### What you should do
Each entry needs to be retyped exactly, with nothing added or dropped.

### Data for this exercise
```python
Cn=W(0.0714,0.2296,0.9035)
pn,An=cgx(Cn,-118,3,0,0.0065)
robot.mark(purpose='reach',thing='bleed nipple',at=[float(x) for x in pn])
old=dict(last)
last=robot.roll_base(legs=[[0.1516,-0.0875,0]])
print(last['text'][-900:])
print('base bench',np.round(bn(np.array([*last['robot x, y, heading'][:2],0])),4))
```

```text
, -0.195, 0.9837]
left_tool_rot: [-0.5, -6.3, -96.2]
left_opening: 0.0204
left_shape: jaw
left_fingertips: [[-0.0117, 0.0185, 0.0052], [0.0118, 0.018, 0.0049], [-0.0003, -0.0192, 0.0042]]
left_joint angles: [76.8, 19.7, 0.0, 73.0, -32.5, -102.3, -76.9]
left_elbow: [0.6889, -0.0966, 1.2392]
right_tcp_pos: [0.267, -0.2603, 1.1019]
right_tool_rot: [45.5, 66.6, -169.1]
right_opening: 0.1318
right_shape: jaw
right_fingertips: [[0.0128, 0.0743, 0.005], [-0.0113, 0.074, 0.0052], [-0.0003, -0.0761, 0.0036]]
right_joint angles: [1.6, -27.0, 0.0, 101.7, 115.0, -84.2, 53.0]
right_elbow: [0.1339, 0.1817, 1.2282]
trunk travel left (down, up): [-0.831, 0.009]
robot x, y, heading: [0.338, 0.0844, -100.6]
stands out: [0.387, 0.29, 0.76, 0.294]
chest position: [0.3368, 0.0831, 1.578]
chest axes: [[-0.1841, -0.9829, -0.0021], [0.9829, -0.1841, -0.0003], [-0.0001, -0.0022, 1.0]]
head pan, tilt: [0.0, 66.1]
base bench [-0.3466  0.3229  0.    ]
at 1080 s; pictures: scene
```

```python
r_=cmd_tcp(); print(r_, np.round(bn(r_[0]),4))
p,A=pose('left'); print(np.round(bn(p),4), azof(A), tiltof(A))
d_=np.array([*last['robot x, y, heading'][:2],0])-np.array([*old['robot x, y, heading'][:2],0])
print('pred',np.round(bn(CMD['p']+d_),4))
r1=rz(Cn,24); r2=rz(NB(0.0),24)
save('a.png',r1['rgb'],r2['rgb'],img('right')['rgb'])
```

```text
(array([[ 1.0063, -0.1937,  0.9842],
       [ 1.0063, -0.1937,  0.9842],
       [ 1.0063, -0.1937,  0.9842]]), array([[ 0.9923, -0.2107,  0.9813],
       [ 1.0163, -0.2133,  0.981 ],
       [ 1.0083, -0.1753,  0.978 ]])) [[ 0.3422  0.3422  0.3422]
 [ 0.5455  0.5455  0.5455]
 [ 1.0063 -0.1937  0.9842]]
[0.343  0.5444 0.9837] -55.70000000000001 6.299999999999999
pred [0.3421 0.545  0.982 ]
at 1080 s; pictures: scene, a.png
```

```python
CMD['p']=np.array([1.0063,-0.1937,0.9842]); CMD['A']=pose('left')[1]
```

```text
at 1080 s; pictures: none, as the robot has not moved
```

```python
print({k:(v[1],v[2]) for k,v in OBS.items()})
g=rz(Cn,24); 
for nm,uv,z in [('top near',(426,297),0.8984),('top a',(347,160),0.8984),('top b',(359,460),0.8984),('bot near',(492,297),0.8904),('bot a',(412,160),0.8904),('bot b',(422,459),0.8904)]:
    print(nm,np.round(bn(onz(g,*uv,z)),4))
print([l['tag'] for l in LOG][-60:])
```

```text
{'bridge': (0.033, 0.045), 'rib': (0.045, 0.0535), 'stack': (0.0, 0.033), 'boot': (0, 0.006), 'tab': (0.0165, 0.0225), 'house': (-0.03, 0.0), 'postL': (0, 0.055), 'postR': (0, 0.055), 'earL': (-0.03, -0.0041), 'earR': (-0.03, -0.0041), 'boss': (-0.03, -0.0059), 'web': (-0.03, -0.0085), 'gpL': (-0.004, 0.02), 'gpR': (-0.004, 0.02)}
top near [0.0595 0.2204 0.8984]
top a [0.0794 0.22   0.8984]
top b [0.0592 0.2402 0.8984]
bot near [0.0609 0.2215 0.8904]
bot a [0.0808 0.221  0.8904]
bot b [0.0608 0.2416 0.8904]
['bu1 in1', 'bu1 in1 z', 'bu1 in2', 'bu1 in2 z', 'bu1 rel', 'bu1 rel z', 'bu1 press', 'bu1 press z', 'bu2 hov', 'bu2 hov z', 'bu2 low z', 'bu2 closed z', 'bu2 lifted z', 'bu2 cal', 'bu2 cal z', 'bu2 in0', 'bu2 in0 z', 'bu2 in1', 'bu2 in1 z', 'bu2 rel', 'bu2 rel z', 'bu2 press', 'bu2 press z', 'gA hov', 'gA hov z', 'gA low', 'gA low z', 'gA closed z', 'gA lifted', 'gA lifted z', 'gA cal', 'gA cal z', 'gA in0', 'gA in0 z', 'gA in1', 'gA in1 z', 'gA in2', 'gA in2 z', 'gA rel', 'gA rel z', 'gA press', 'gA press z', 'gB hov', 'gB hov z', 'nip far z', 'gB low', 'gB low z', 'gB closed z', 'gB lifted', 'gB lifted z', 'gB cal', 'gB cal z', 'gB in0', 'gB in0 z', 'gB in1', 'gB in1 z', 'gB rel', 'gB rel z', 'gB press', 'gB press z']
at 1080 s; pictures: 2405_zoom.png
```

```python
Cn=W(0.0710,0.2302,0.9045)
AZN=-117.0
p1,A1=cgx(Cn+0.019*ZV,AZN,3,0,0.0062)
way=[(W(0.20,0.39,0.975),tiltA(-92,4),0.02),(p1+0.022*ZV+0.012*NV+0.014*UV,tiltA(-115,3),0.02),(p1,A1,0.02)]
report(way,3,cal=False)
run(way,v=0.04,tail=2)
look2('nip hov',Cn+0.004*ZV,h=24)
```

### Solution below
```python
Cn=W(0.0714,0.2296,0.9035)
pn,An=cgx(Cn,-118,3,0,0.0065)
robot.mark(purpose='reach',thing='bleed nipple',at=[float(x) for x in pn])
old=dict(last)
last=robot.roll_base(legs=[[0.1516,-0.0875,0]])
print(last['text'][-900:])
print('base bench',np.round(bn(np.array([*last['robot x, y, heading'][:2],0])),4))
```

```text
, -0.195, 0.9837]
left_tool_rot: [-0.5, -6.3, -96.2]
left_opening: 0.0204
left_shape: jaw
left_fingertips: [[-0.0117, 0.0185, 0.0052], [0.0118, 0.018, 0.0049], [-0.0003, -0.0192, 0.0042]]
left_joint angles: [76.8, 19.7, 0.0, 73.0, -32.5, -102.3, -76.9]
left_elbow: [0.6889, -0.0966, 1.2392]
right_tcp_pos: [0.267, -0.2603, 1.1019]
right_tool_rot: [45.5, 66.6, -169.1]
right_opening: 0.1318
right_shape: jaw
right_fingertips: [[0.0128, 0.0743, 0.005], [-0.0113, 0.074, 0.0052], [-0.0003, -0.0761, 0.0036]]
right_joint angles: [1.6, -27.0, 0.0, 101.7, 115.0, -84.2, 53.0]
right_elbow: [0.1339, 0.1817, 1.2282]
trunk travel left (down, up): [-0.831, 0.009]
robot x, y, heading: [0.338, 0.0844, -100.6]
stands out: [0.387, 0.29, 0.76, 0.294]
chest position: [0.3368, 0.0831, 1.578]
chest axes: [[-0.1841, -0.9829, -0.0021], [0.9829, -0.1841, -0.0003], [-0.0001, -0.0022, 1.0]]
head pan, tilt: [0.0, 66.1]
base bench [-0.3466  0.3229  0.    ]
at 1080 s; pictures: scene
```

```python
r_=cmd_tcp(); print(r_, np.round(bn(r_[0]),4))
p,A=pose('left'); print(np.round(bn(p),4), azof(A), tiltof(A))
d_=np.array([*last['robot x, y, heading'][:2],0])-np.array([*old['robot x, y, heading'][:2],0])
print('pred',np.round(bn(CMD['p']+d_),4))
r1=rz(Cn,24); r2=rz(NB(0.0),24)
save('a.png',r1['rgb'],r2['rgb'],img('right')['rgb'])
```

```text
(array([[ 1.0063, -0.1937,  0.9842],
       [ 1.0063, -0.1937,  0.9842],
       [ 1.0063, -0.1937,  0.9842]]), array([[ 0.9923, -0.2107,  0.9813],
       [ 1.0163, -0.2133,  0.981 ],
       [ 1.0083, -0.1753,  0.978 ]])) [[ 0.3422  0.3422  0.3422]
 [ 0.5455  0.5455  0.5455]
 [ 1.0063 -0.1937  0.9842]]
[0.343  0.5444 0.9837] -55.70000000000001 6.299999999999999
pred [0.3421 0.545  0.982 ]
at 1080 s; pictures: scene, a.png
```

```python
CMD['p']=np.array([1.0063,-0.1937,0.9842]); CMD['A']=pose('left')[1]
```

```text
at 1080 s; pictures: none, as the robot has not moved
```

```python
print({k:(v[1],v[2]) for k,v in OBS.items()})
g=rz(Cn,24); 
for nm,uv,z in [('top near',(426,297),0.8984),('top a',(347,160),0.8984),('top b',(359,460),0.8984),('bot near',(492,297),0.8904),('bot a',(412,160),0.8904),('bot b',(422,459),0.8904)]:
    print(nm,np.round(bn(onz(g,*uv,z)),4))
print([l['tag'] for l in LOG][-60:])
```

```text
{'bridge': (0.033, 0.045), 'rib': (0.045, 0.0535), 'stack': (0.0, 0.033), 'boot': (0, 0.006), 'tab': (0.0165, 0.0225), 'house': (-0.03, 0.0), 'postL': (0, 0.055), 'postR': (0, 0.055), 'earL': (-0.03, -0.0041), 'earR': (-0.03, -0.0041), 'boss': (-0.03, -0.0059), 'web': (-0.03, -0.0085), 'gpL': (-0.004, 0.02), 'gpR': (-0.004, 0.02)}
top near [0.0595 0.2204 0.8984]
top a [0.0794 0.22   0.8984]
top b [0.0592 0.2402 0.8984]
bot near [0.0609 0.2215 0.8904]
bot a [0.0808 0.221  0.8904]
bot b [0.0608 0.2416 0.8904]
['bu1 in1', 'bu1 in1 z', 'bu1 in2', 'bu1 in2 z', 'bu1 rel', 'bu1 rel z', 'bu1 press', 'bu1 press z', 'bu2 hov', 'bu2 hov z', 'bu2 low z', 'bu2 closed z', 'bu2 lifted z', 'bu2 cal', 'bu2 cal z', 'bu2 in0', 'bu2 in0 z', 'bu2 in1', 'bu2 in1 z', 'bu2 rel', 'bu2 rel z', 'bu2 press', 'bu2 press z', 'gA hov', 'gA hov z', 'gA low', 'gA low z', 'gA closed z', 'gA lifted', 'gA lifted z', 'gA cal', 'gA cal z', 'gA in0', 'gA in0 z', 'gA in1', 'gA in1 z', 'gA in2', 'gA in2 z', 'gA rel', 'gA rel z', 'gA press', 'gA press z', 'gB hov', 'gB hov z', 'nip far z', 'gB low', 'gB low z', 'gB closed z', 'gB lifted', 'gB lifted z', 'gB cal', 'gB cal z', 'gB in0', 'gB in0 z', 'gB in1', 'gB in1 z', 'gB rel', 'gB rel z', 'gB press', 'gB press z']
at 1080 s; pictures: 2405_zoom.png
```

```python
Cn=W(0.0710,0.2302,0.9045)
AZN=-117.0
p1,A1=cgx(Cn+0.019*ZV,AZN,3,0,0.0062)
way=[(W(0.20,0.39,0.975),tiltA(-92,4),0.02),(p1+0.022*ZV+0.012*NV+0.014*UV,tiltA(-115,3),0.02),(p1,A1,0.02)]
report(way,3,cal=False)
run(way,v=0.04,tail=2)
look2('nip hov',Cn+0.004*ZV,h=24)
```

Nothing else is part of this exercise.